The building's owners, now Daby & Co., Inc., hired architect Harry Hurwitz to completely remodel the architecturally dated structure. His plans called for "addition of one story, mezzanine balcony and general alterations." The "general alterations" included an entire new front.
Completed in 1920, the $20,000 in renovations resulted in a clean, white terra cotta facade, now six stories tall. Vast expanses of glass flooded the interior spaces. Hurwitz gave the building a neo-Tudor touch with a crenellated parapet and heraldic terra cotta shield.

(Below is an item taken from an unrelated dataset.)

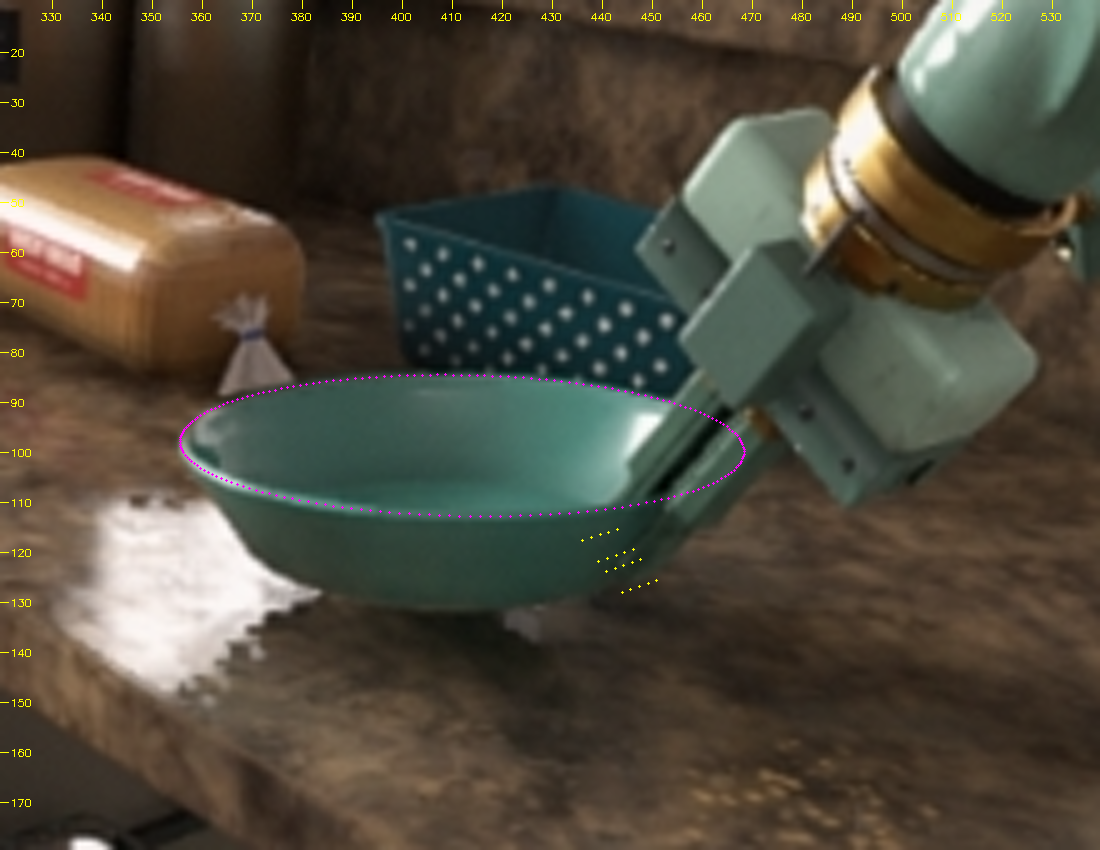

New tenants included the French Merchandise Company, which took the third floor in May 1920, and James M. Shaw, pottery, glass and china dealer. Shaw's was typical of the stores along the block which had become the center of the china and glass district. Next door, at No. 18, for instance, Charles Hall, Inc. took over the entire building the same year for his "china, glassware and general household goods," store.
Among the best known of these firms was Theodore Haviland & Co. Founded by American importer David Haviland in the 1830's, it expanded into manufacturing when David moved to France in 1842. The American set up his factory in Limoges, turning out high-end porcelain products which he shipped back to American to be sold by his brothers.
In 1891 Charles Edward Haviland and his brother, Theodore, had parted ways. Two years later Theodore Haviland began his own firm, known as Theodore Haviland, Limoges. The siblings and their respective companies were bitter rivals until Charles's death in 1921.
Theodore Haviland & Co. was in No. 26 at least by 1926 and would remain here for decades catering to the carriage trade, even while other china stores moved up Fifth Avenue. Finally, in 1951, it too relocated.
The "H" in the shield was most likely added after Haviland moved into the building. |
Mills Sales Company dealt in cheap "novelties, gifts, sundries, toys and housewares." It would remain here for several years, advertising in Billboard on June 23, 1956 as "Cut Rate Wholesalers since 1916." That ad touted "magic rain bonnets in plastic pouch." A dozen would cost the buyer $1.50.
A renovation completed in 1986 resulted in offices above the ground floor store. Whatever Harry Hurwitz's store front was in his 1920 re-do, there is nothing left of it today. Nevertheless, the surprising and romantic terra cotta commercial building survives essentially intact since then.